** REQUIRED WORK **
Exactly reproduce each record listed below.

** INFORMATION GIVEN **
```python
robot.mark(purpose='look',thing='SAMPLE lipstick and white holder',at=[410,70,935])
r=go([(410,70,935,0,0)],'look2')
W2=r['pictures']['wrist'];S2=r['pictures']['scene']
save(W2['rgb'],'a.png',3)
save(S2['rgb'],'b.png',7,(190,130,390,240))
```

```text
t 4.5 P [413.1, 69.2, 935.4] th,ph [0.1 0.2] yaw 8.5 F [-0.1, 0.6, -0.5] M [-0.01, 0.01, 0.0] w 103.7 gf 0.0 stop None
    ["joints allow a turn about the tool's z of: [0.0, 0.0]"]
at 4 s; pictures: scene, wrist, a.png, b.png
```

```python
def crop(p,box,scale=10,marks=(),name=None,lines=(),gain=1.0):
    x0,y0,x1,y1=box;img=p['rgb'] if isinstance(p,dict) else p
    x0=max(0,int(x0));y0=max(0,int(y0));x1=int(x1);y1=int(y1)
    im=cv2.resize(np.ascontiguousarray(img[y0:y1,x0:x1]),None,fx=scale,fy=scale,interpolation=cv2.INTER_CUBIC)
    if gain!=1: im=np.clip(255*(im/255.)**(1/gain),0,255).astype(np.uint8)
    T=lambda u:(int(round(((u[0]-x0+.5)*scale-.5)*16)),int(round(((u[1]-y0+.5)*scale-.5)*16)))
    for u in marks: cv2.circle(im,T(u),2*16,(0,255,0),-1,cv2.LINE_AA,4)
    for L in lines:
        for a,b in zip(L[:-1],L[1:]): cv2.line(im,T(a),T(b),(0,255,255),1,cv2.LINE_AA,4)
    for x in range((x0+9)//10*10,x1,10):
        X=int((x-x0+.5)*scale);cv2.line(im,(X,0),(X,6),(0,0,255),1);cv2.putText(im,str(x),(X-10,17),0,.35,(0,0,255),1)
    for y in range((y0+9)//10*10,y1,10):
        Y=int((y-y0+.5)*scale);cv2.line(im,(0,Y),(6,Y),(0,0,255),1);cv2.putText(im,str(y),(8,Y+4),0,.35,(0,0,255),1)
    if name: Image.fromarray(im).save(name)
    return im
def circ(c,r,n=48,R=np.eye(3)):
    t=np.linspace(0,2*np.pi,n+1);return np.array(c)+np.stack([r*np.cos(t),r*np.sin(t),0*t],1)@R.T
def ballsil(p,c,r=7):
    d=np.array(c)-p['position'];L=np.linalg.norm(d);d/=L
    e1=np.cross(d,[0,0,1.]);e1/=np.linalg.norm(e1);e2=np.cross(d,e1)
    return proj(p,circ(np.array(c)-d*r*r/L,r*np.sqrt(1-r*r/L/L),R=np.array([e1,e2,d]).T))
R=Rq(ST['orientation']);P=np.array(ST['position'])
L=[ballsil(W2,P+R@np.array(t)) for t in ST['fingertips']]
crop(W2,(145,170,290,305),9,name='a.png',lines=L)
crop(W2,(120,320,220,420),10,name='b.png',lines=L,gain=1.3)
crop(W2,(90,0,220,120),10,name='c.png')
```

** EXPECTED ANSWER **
```python
robot.mark(purpose='look',thing='SAMPLE lipstick and white holder',at=[410,70,935])
r=go([(410,70,935,0,0)],'look2')
W2=r['pictures']['wrist'];S2=r['pictures']['scene']
save(W2['rgb'],'a.png',3)
save(S2['rgb'],'b.png',7,(190,130,390,240))
```

```text
t 4.5 P [413.1, 69.2, 935.4] th,ph [0.1 0.2] yaw 8.5 F [-0.1, 0.6, -0.5] M [-0.01, 0.01, 0.0] w 103.7 gf 0.0 stop None
    ["joints allow a turn about the tool's z of: [0.0, 0.0]"]
at 4 s; pictures: scene, wrist, a.png, b.png
```

```python
def crop(p,box,scale=10,marks=(),name=None,lines=(),gain=1.0):
    x0,y0,x1,y1=box;img=p['rgb'] if isinstance(p,dict) else p
    x0=max(0,int(x0));y0=max(0,int(y0));x1=int(x1);y1=int(y1)
    im=cv2.resize(np.ascontiguousarray(img[y0:y1,x0:x1]),None,fx=scale,fy=scale,interpolation=cv2.INTER_CUBIC)
    if gain!=1: im=np.clip(255*(im/255.)**(1/gain),0,255).astype(np.uint8)
    T=lambda u:(int(round(((u[0]-x0+.5)*scale-.5)*16)),int(round(((u[1]-y0+.5)*scale-.5)*16)))
    for u in marks: cv2.circle(im,T(u),2*16,(0,255,0),-1,cv2.LINE_AA,4)
    for L in lines:
        for a,b in zip(L[:-1],L[1:]): cv2.line(im,T(a),T(b),(0,255,255),1,cv2.LINE_AA,4)
    for x in range((x0+9)//10*10,x1,10):
        X=int((x-x0+.5)*scale);cv2.line(im,(X,0),(X,6),(0,0,255),1);cv2.putText(im,str(x),(X-10,17),0,.35,(0,0,255),1)
    for y in range((y0+9)//10*10,y1,10):
        Y=int((y-y0+.5)*scale);cv2.line(im,(0,Y),(6,Y),(0,0,255),1);cv2.putText(im,str(y),(8,Y+4),0,.35,(0,0,255),1)
    if name: Image.fromarray(im).save(name)
    return im
def circ(c,r,n=48,R=np.eye(3)):
    t=np.linspace(0,2*np.pi,n+1);return np.array(c)+np.stack([r*np.cos(t),r*np.sin(t),0*t],1)@R.T
def ballsil(p,c,r=7):
    d=np.array(c)-p['position'];L=np.linalg.norm(d);d/=L
    e1=np.cross(d,[0,0,1.]);e1/=np.linalg.norm(e1);e2=np.cross(d,e1)
    return proj(p,circ(np.array(c)-d*r*r/L,r*np.sqrt(1-r*r/L/L),R=np.array([e1,e2,d]).T))
R=Rq(ST['orientation']);P=np.array(ST['position'])
L=[ballsil(W2,P+R@np.array(t)) for t in ST['fingertips']]
crop(W2,(145,170,290,305),9,name='a.png',lines=L)
crop(W2,(120,320,220,420),10,name='b.png',lines=L,gain=1.3)
crop(W2,(90,0,220,120),10,name='c.png')
```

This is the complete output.